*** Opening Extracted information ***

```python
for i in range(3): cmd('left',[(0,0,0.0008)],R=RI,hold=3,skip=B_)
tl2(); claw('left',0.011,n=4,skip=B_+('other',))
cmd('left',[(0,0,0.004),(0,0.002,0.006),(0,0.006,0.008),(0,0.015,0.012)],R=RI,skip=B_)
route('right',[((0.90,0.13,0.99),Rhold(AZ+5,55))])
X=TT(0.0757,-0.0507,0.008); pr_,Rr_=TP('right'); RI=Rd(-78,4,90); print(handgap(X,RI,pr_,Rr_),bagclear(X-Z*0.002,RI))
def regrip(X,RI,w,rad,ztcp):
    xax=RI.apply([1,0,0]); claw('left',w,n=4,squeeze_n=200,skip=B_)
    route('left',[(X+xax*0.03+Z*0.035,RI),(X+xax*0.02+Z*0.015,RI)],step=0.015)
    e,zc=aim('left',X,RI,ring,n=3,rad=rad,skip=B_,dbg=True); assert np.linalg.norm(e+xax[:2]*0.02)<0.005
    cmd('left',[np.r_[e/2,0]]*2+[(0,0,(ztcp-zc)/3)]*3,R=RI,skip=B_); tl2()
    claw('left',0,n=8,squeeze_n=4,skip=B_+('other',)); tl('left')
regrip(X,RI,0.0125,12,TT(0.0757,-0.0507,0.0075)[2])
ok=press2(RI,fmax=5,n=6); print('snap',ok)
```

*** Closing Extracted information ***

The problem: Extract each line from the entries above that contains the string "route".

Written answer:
route('right',[((0.90,0.13,0.99),Rhold(AZ+5,55))])
    route('left',[(X+xax*0.03+Z*0.035,RI),(X+xax*0.02+Z*0.015,RI)],step=0.015)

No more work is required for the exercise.